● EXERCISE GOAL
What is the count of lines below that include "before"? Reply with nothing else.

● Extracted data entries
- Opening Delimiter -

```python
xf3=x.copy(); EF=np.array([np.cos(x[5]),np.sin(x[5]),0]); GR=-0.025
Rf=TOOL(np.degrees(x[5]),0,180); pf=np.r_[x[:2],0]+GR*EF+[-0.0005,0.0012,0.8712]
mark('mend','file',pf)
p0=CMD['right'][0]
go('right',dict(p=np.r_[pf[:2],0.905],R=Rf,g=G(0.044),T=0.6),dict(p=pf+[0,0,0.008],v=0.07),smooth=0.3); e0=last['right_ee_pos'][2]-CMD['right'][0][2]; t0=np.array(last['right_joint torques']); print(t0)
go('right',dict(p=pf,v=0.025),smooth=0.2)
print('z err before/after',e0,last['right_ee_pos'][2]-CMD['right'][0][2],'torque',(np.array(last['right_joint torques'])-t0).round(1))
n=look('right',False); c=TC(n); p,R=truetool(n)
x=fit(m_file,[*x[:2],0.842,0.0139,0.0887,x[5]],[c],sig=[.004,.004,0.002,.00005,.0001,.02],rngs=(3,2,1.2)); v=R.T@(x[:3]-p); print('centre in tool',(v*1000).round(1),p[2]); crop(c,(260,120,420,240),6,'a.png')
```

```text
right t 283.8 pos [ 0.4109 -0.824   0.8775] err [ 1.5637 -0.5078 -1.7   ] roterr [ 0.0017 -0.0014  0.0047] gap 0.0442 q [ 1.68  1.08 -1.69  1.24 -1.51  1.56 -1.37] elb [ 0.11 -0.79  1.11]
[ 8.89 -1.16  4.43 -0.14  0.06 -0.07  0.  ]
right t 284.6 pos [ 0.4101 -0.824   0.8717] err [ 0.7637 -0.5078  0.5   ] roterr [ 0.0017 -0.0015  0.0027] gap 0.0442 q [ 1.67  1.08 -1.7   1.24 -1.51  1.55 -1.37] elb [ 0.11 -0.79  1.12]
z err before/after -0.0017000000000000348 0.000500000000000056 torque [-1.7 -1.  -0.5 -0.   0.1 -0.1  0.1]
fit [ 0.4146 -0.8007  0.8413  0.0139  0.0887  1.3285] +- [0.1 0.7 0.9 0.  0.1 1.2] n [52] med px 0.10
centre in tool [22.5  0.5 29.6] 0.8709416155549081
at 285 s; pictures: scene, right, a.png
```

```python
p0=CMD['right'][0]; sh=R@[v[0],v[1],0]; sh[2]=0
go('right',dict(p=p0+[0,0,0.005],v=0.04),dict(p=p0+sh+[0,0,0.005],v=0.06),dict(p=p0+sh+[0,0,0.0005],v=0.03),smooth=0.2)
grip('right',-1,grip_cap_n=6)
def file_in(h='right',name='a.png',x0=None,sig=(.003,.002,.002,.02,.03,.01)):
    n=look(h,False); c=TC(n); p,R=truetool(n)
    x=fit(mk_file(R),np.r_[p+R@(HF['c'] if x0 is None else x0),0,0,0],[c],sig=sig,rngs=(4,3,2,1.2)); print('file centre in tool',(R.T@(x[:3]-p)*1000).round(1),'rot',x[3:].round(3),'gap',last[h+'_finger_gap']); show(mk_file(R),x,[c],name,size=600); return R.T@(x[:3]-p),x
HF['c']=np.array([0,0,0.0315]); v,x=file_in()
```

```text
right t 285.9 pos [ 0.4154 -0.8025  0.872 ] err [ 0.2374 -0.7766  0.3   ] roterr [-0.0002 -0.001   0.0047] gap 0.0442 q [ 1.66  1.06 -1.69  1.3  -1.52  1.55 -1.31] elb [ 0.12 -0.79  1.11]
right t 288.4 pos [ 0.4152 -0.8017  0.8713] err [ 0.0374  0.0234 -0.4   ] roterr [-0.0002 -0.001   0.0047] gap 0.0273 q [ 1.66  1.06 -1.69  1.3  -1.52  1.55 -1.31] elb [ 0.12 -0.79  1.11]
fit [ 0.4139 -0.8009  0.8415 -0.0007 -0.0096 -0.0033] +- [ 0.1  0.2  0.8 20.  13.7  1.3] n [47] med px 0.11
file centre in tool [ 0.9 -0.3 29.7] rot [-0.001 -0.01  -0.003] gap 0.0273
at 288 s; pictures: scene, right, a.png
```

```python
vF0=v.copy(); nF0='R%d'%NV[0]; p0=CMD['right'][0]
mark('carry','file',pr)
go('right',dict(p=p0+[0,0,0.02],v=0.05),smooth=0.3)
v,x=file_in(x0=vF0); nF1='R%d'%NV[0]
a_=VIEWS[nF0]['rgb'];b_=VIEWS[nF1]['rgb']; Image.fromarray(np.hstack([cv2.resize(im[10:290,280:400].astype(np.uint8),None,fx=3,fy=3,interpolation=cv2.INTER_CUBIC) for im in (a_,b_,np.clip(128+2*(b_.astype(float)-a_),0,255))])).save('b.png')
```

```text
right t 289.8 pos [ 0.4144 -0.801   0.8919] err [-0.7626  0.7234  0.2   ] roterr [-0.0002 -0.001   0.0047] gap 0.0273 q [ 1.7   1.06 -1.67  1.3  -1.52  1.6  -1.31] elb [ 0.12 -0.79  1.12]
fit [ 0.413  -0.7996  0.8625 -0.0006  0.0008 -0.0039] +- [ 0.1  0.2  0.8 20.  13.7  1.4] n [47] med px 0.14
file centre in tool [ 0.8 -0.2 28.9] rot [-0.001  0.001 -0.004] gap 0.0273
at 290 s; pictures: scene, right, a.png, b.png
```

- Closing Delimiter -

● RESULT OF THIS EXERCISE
2